We just wrote here exactly the same code as before. But although a little less succinct, this code has many advantages.

Advantages

• 0 trap

• As the selection of datas is manual, it is extremely easy to limit the attributes that we want to expose on our API (eg: exclude the salary or password attribute)

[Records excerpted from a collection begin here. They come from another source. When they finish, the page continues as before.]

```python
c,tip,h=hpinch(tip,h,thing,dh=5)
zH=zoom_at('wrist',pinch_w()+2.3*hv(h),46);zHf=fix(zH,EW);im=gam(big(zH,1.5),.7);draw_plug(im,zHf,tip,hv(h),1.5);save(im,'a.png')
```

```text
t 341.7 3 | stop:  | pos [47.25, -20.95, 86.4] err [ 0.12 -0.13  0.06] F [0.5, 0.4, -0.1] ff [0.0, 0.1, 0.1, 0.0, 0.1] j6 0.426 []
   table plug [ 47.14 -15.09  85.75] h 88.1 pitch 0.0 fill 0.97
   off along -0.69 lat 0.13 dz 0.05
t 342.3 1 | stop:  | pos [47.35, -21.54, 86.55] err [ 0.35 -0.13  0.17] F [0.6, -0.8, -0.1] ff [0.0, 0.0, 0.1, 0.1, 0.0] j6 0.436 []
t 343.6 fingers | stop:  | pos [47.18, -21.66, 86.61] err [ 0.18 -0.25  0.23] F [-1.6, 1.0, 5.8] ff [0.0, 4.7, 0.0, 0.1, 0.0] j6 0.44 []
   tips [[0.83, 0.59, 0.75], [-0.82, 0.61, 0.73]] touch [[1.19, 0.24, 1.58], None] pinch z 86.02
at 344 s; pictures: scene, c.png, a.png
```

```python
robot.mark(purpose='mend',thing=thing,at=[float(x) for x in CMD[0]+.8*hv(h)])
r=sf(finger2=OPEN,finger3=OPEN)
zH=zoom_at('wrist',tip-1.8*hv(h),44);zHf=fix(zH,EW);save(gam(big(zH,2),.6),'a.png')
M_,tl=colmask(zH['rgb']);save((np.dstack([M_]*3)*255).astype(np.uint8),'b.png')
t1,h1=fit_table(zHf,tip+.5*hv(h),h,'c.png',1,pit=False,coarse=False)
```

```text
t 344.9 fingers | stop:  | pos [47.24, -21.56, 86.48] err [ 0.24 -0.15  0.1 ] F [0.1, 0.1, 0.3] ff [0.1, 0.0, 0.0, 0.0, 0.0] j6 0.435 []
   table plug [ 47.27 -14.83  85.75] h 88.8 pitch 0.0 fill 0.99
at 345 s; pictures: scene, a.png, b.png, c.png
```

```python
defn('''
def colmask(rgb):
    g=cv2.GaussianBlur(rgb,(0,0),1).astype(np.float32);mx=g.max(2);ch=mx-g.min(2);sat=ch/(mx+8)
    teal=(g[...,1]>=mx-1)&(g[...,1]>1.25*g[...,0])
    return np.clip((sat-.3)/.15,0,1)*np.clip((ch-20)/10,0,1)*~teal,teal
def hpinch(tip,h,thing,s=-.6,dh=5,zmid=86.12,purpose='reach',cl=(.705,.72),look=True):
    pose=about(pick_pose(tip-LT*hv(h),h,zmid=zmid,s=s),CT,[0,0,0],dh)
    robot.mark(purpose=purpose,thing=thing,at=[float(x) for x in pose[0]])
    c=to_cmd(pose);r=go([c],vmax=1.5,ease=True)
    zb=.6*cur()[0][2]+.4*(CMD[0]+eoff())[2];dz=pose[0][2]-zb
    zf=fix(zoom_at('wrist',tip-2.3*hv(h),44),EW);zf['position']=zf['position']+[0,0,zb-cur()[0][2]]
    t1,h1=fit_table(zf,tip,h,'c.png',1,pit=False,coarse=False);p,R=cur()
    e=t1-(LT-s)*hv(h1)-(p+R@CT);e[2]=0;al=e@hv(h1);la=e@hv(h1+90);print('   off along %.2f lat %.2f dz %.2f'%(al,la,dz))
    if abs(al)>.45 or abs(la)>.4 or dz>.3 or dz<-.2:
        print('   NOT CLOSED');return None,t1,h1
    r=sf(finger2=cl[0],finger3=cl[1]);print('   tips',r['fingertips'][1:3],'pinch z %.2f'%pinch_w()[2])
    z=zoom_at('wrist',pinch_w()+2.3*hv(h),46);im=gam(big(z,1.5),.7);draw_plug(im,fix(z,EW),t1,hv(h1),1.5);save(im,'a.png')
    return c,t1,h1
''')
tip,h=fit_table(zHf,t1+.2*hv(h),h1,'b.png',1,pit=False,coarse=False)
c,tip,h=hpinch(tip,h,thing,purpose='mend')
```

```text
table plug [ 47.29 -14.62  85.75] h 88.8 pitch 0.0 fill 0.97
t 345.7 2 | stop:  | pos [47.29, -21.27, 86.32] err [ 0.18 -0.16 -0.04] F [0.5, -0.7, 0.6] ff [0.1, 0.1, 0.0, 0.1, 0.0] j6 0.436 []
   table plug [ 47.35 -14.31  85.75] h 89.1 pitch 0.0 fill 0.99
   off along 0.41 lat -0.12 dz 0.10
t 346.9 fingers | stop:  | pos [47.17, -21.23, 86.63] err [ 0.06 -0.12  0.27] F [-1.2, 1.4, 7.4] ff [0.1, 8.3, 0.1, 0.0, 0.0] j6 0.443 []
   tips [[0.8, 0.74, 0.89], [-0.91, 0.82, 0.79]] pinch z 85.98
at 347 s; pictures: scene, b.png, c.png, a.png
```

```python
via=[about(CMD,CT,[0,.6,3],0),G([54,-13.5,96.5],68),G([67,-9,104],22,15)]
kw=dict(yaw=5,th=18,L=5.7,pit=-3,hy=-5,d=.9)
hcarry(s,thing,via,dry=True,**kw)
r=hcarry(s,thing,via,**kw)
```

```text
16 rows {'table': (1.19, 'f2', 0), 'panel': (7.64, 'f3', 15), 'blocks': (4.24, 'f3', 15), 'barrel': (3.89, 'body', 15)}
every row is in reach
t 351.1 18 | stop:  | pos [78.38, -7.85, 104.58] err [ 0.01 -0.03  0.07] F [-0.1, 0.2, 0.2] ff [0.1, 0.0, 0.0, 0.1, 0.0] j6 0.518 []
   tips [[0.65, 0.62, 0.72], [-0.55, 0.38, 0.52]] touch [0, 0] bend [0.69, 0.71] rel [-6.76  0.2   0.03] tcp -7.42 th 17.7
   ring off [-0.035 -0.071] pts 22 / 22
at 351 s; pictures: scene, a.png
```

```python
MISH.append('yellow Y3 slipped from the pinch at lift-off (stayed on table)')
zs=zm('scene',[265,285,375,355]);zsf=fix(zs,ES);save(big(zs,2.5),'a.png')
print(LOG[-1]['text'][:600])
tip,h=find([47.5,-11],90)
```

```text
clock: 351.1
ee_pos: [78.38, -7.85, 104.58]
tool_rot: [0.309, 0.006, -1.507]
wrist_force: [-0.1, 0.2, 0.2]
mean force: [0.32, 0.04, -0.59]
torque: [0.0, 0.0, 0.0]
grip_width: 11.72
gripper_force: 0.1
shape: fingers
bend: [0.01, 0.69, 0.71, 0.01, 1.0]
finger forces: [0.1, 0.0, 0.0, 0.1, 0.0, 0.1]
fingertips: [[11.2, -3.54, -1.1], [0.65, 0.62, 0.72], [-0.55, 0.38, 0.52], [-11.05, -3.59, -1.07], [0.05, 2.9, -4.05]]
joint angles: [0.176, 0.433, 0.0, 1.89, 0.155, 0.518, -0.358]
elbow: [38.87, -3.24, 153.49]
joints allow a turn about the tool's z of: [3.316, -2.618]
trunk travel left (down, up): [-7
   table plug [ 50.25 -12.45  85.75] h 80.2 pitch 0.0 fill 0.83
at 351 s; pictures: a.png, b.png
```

• Modifying the query to complete our API or make a new SQL query is a breeze

• No need to use DTO, ancillary framework and therefore introduce additional complexity

• To make an insertion, no need to make selection on related entities. 0 select 1 insert

• Only ids are needed to specify a relationship

• The Put and Patch methods, for partially update the entity, become very simple to manage (except for deletion ...)

Disadvantages

• As there is no object, it is impossible to use the javax.constraint. Data validation must be done manually
• Difficult or impossible to use Swagger that relies on the code to generate the documentation of our API
• Loss of visibility in the Controllers (systematic use of Map)
• JOOQ is not completely free with commercial databases

To conclude

I hope this article will help you implement the necessary actions on your JPA project and that the JOOQ example will give you keys to look things differently.

For those interested, the prototype JOOQ is available on my github.